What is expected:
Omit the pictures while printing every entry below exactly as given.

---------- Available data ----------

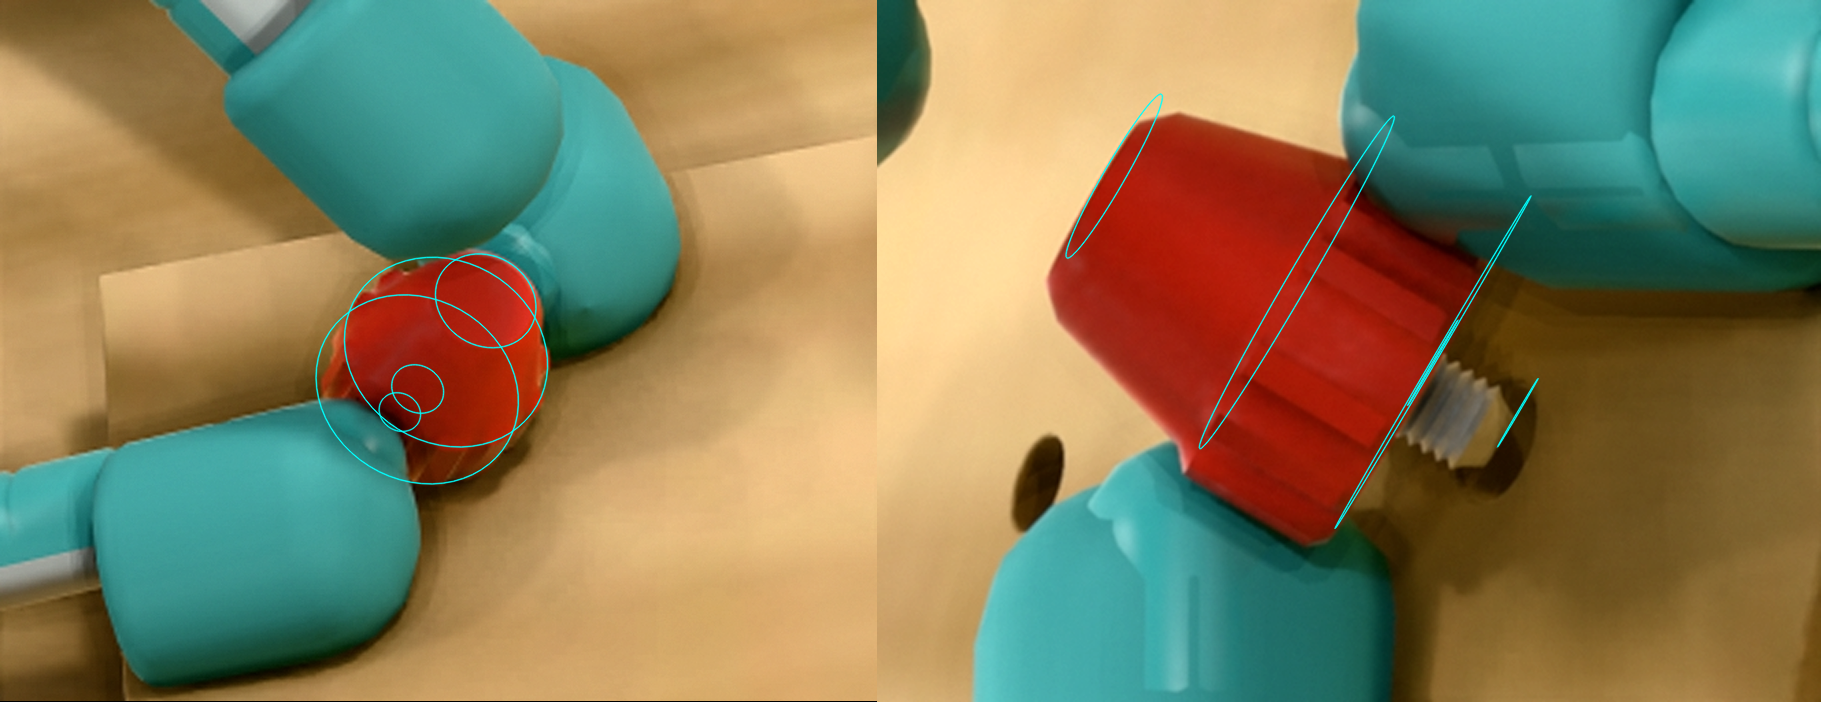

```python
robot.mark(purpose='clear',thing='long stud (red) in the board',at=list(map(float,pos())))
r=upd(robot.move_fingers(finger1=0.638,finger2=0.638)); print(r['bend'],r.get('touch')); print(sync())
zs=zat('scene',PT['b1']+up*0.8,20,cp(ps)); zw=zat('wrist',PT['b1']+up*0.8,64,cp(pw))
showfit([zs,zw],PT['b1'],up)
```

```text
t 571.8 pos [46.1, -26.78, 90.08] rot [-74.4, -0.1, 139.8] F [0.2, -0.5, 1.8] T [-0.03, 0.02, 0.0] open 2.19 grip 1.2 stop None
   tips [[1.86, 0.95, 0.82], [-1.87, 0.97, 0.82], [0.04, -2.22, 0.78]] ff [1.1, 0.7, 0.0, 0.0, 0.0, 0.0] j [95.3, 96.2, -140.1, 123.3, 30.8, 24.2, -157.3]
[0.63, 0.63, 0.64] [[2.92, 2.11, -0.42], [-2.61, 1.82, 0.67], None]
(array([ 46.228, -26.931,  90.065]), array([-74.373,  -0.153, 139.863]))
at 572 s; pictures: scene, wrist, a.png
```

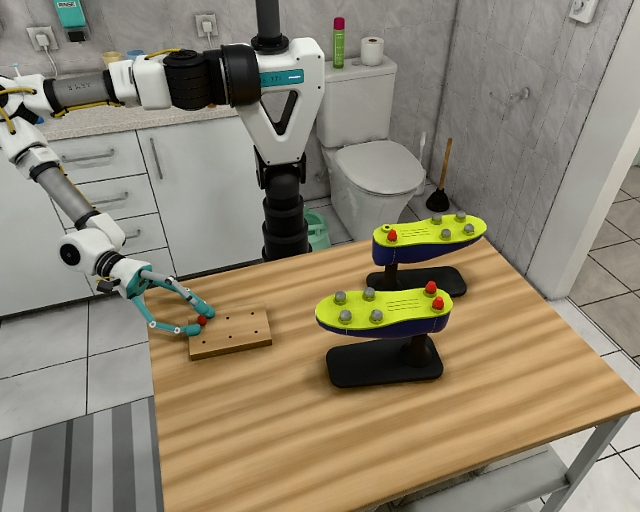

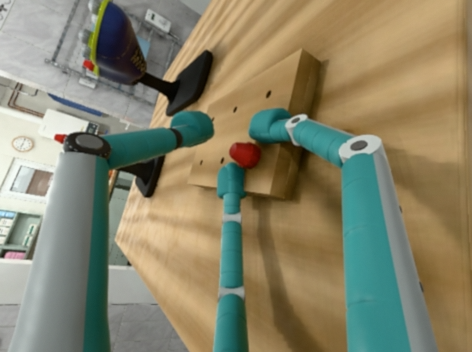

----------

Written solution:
```python
robot.mark(purpose='clear',thing='long stud (red) in the board',at=list(map(float,pos())))
r=upd(robot.move_fingers(finger1=0.638,finger2=0.638)); print(r['bend'],r.get('touch')); print(sync())
zs=zat('scene',PT['b1']+up*0.8,20,cp(ps)); zw=zat('wrist',PT['b1']+up*0.8,64,cp(pw))
showfit([zs,zw],PT['b1'],up)
```

```text
t 571.8 pos [46.1, -26.78, 90.08] rot [-74.4, -0.1, 139.8] F [0.2, -0.5, 1.8] T [-0.03, 0.02, 0.0] open 2.19 grip 1.2 stop None
   tips [[1.86, 0.95, 0.82], [-1.87, 0.97, 0.82], [0.04, -2.22, 0.78]] ff [1.1, 0.7, 0.0, 0.0, 0.0, 0.0] j [95.3, 96.2, -140.1, 123.3, 30.8, 24.2, -157.3]
[0.63, 0.63, 0.64] [[2.92, 2.11, -0.42], [-2.61, 1.82, 0.67], None]
(array([ 46.228, -26.931,  90.065]), array([-74.373,  -0.153, 139.863]))
at 572 s; pictures: scene, wrist, a.png
```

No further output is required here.